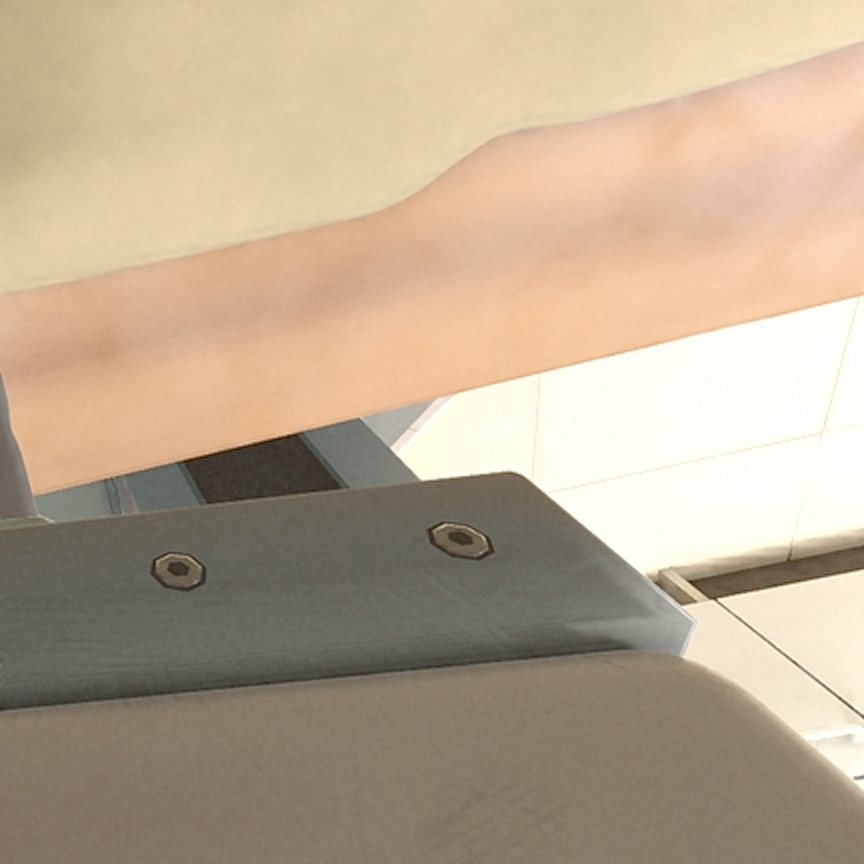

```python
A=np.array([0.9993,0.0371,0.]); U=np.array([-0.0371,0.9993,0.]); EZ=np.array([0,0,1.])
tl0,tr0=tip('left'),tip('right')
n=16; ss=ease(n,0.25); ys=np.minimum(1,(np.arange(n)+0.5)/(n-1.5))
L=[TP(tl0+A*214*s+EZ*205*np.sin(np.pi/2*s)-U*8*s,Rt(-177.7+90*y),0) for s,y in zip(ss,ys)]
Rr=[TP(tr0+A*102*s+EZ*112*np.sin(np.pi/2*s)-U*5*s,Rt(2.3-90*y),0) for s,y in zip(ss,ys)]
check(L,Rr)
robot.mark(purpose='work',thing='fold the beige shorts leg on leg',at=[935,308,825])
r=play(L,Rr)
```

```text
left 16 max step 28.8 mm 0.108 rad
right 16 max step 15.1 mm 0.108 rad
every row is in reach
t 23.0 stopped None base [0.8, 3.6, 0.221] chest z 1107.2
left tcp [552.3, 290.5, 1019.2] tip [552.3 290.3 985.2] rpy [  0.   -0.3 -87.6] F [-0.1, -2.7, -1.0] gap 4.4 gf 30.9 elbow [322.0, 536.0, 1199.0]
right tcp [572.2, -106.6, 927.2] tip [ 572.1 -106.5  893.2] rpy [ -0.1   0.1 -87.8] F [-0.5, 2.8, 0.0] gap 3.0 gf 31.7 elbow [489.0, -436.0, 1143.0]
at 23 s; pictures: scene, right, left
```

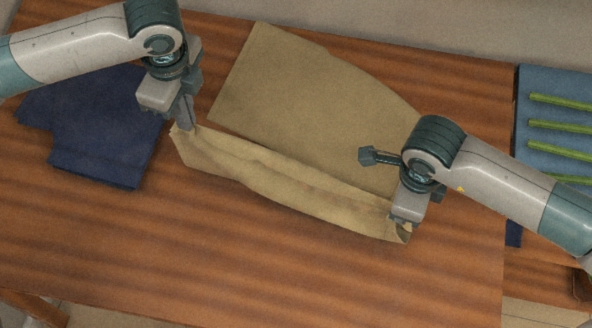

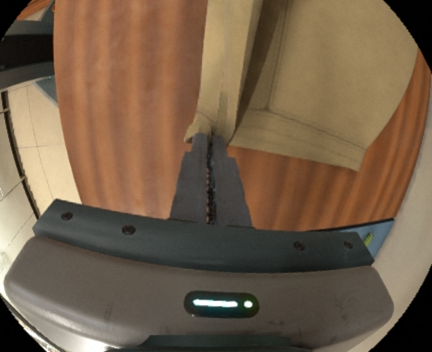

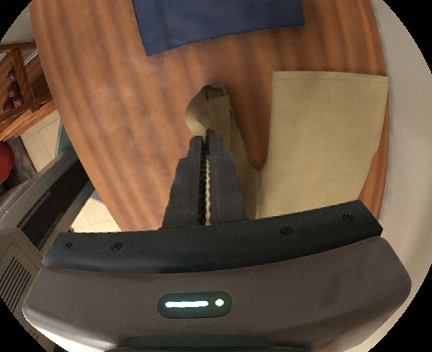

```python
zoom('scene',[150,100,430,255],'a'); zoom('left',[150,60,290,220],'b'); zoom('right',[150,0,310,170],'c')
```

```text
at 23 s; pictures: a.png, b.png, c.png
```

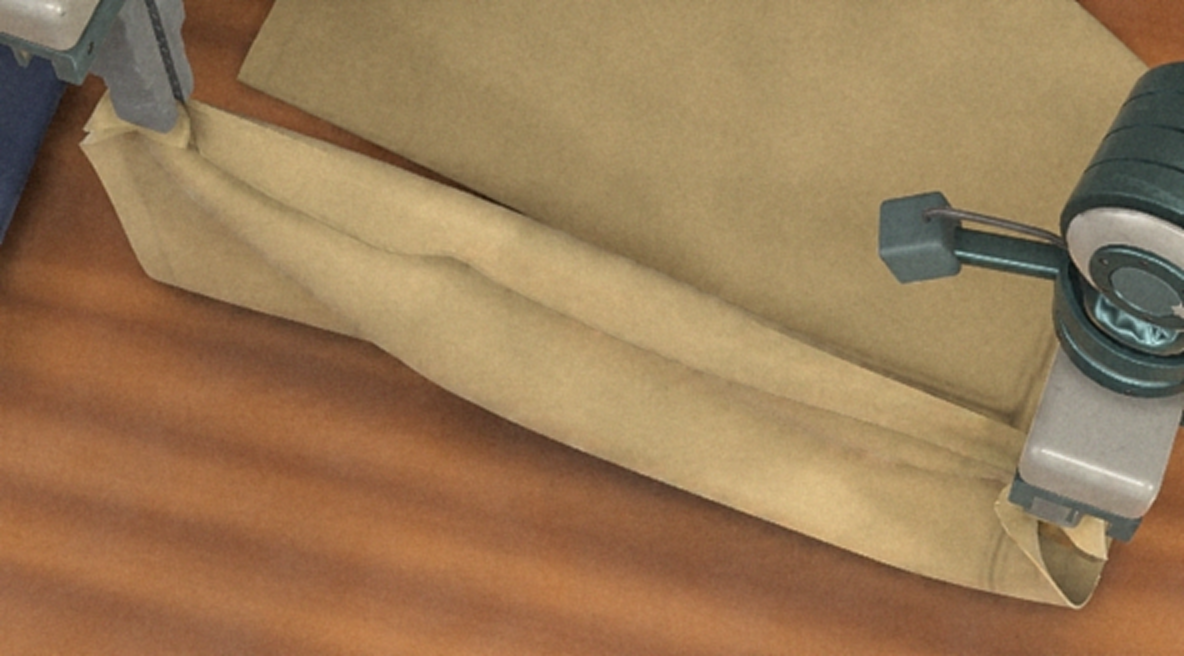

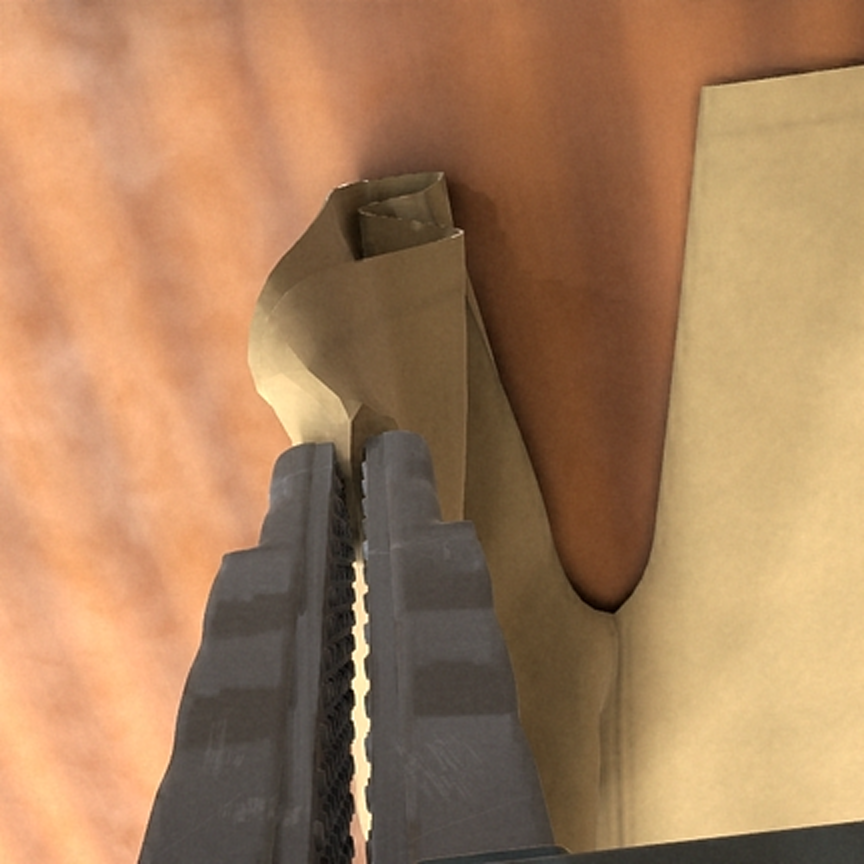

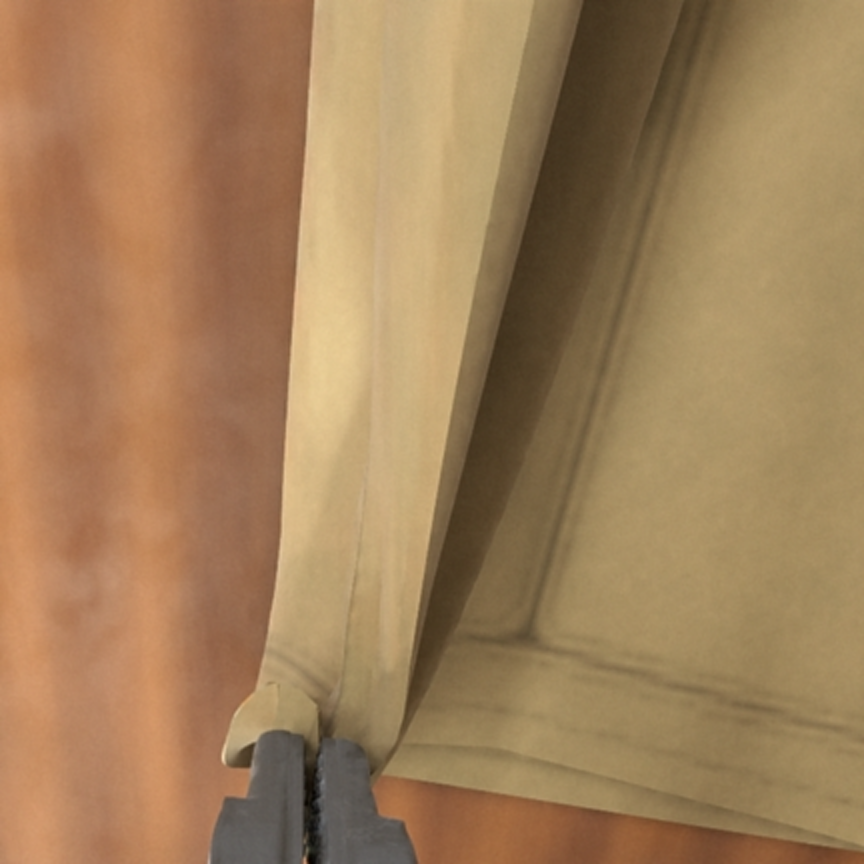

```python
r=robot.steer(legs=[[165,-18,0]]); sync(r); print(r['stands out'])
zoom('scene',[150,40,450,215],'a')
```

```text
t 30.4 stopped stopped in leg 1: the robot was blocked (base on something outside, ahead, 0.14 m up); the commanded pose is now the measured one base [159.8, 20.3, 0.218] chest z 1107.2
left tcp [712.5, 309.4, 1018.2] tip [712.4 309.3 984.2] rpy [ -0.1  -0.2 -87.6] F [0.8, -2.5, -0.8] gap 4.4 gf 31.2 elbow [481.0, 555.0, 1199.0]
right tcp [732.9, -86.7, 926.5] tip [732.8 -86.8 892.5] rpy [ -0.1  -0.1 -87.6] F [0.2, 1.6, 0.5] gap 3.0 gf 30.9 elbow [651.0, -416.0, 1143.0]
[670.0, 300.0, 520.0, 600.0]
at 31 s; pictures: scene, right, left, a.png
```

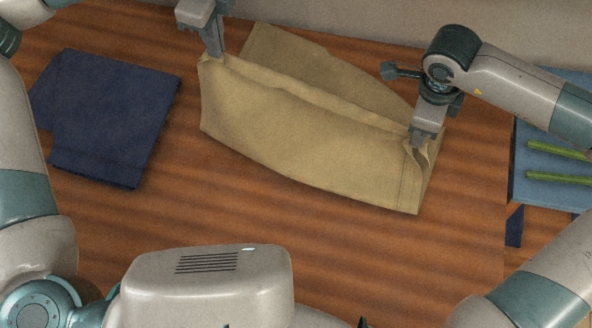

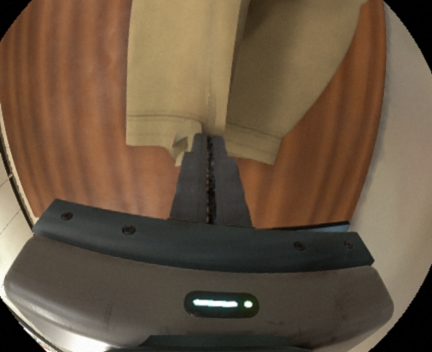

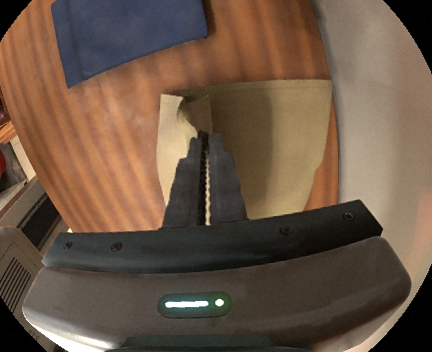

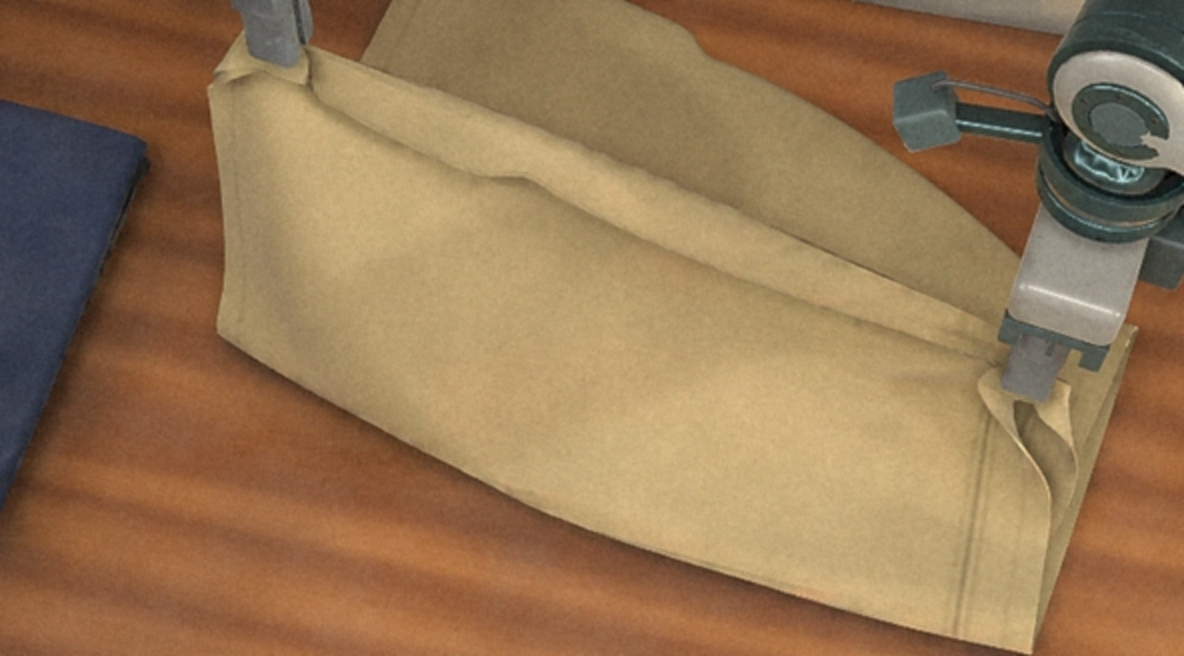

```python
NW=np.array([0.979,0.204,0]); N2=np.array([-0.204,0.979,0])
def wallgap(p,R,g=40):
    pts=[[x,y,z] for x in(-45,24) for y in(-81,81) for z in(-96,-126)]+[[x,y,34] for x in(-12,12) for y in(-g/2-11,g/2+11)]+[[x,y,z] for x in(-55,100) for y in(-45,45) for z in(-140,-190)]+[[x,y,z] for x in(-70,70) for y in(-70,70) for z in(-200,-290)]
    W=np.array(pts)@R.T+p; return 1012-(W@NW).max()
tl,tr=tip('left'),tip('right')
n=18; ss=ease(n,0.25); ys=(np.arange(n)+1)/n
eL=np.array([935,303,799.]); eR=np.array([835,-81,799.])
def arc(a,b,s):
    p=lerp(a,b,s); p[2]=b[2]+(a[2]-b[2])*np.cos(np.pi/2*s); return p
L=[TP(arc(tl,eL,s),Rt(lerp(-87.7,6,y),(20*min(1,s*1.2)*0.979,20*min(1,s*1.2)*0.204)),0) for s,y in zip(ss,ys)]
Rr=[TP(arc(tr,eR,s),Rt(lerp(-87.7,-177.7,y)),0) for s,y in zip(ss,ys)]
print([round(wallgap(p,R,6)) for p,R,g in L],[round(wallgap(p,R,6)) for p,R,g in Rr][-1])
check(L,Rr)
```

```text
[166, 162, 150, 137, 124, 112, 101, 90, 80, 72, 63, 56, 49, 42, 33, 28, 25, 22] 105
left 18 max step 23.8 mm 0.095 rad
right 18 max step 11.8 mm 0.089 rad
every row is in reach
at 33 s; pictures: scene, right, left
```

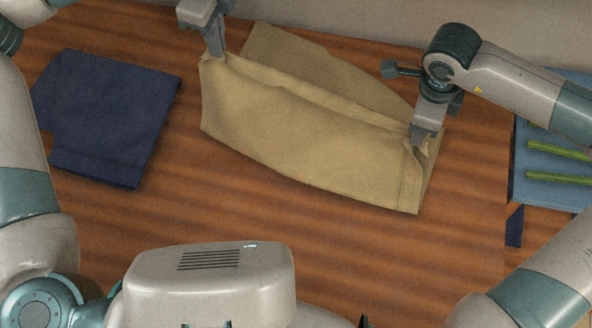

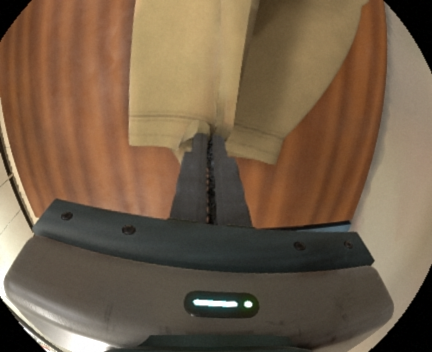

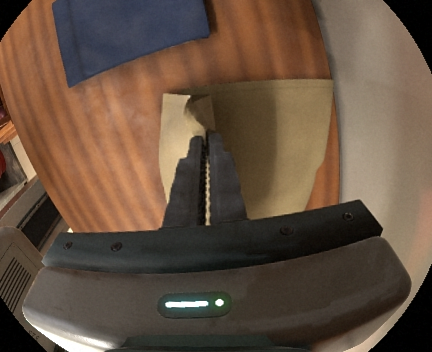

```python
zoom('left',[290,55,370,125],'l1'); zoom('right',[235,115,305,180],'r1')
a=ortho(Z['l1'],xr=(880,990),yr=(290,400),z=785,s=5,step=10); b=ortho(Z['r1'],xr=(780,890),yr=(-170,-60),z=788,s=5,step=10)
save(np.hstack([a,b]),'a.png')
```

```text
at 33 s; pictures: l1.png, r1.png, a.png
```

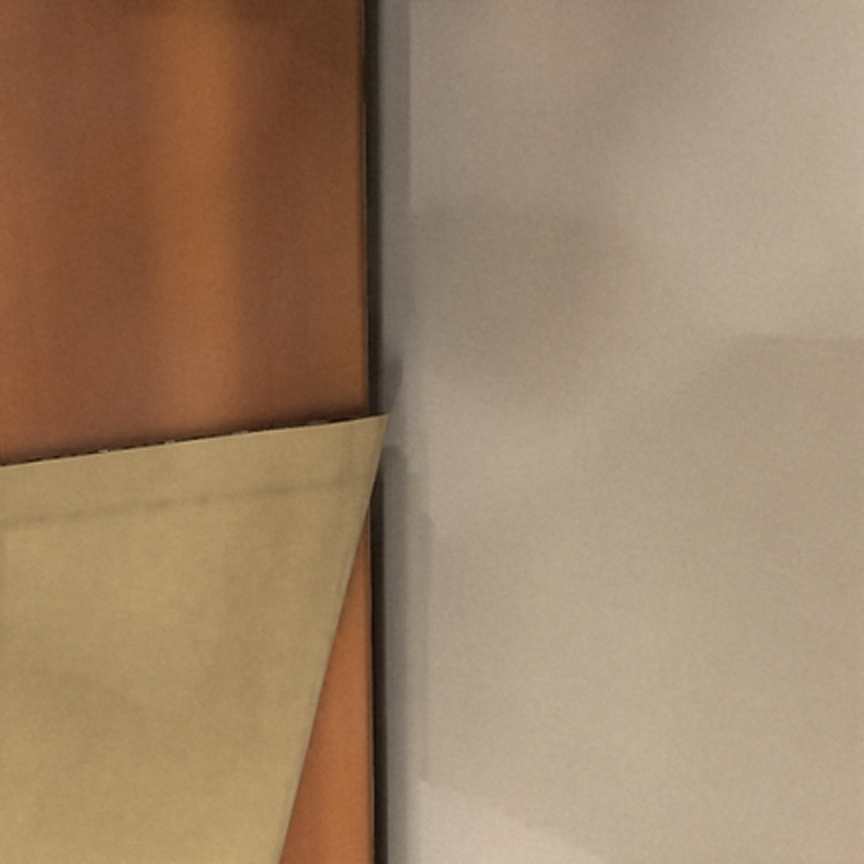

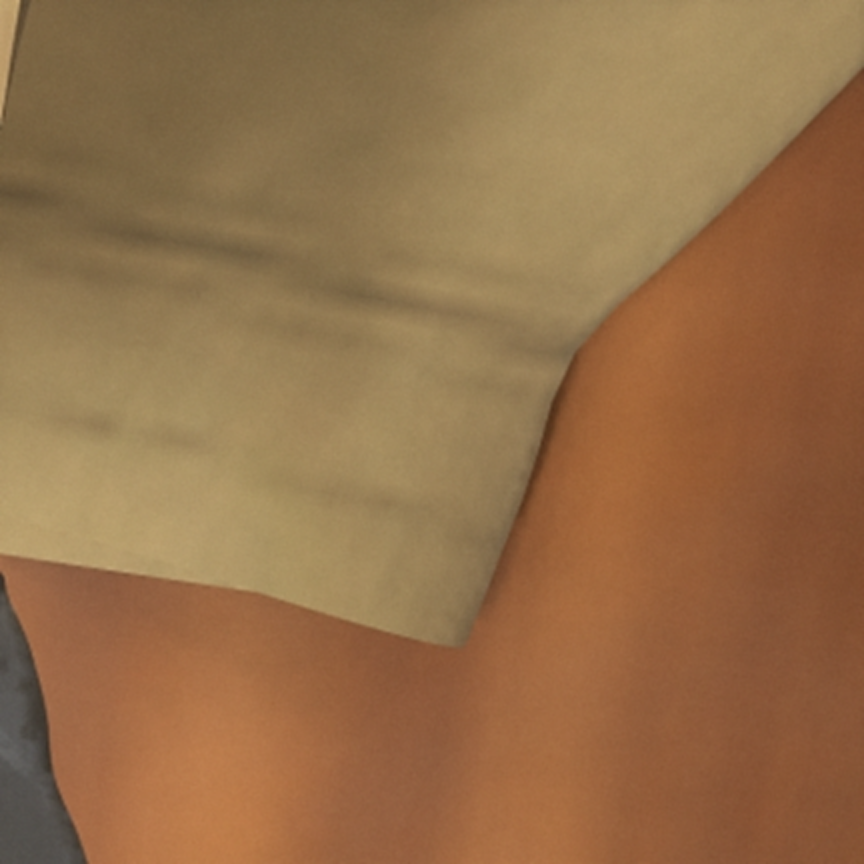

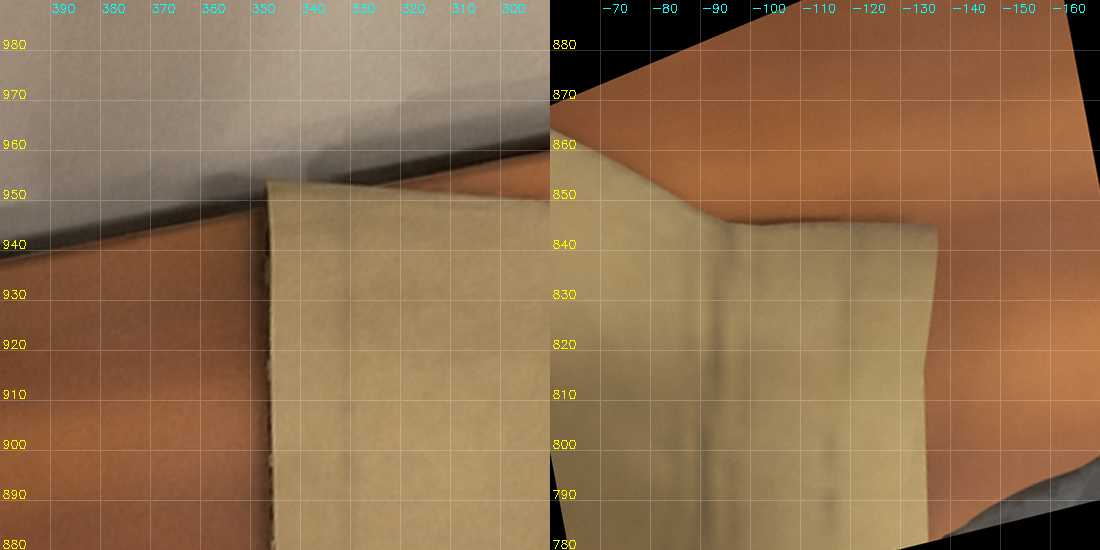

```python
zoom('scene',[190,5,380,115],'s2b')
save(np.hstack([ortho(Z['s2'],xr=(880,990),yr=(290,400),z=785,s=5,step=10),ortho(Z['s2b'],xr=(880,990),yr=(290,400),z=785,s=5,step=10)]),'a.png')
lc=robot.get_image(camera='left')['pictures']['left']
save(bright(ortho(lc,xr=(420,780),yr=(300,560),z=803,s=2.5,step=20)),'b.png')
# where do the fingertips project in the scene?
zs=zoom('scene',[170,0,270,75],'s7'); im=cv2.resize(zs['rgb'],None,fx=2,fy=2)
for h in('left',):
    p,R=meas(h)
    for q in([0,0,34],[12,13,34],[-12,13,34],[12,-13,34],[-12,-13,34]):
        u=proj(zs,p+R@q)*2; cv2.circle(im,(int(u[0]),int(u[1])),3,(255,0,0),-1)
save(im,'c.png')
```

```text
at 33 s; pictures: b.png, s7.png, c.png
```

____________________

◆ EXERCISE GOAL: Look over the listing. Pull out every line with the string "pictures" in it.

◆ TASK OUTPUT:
at 23 s; pictures: scene, right, left
at 23 s; pictures: a.png, b.png, c.png
at 31 s; pictures: scene, right, left, a.png
at 33 s; pictures: scene, right, left
at 33 s; pictures: l1.png, r1.png, a.png
lc=robot.get_image(camera='left')['pictures']['left']
at 33 s; pictures: b.png, s7.png, c.png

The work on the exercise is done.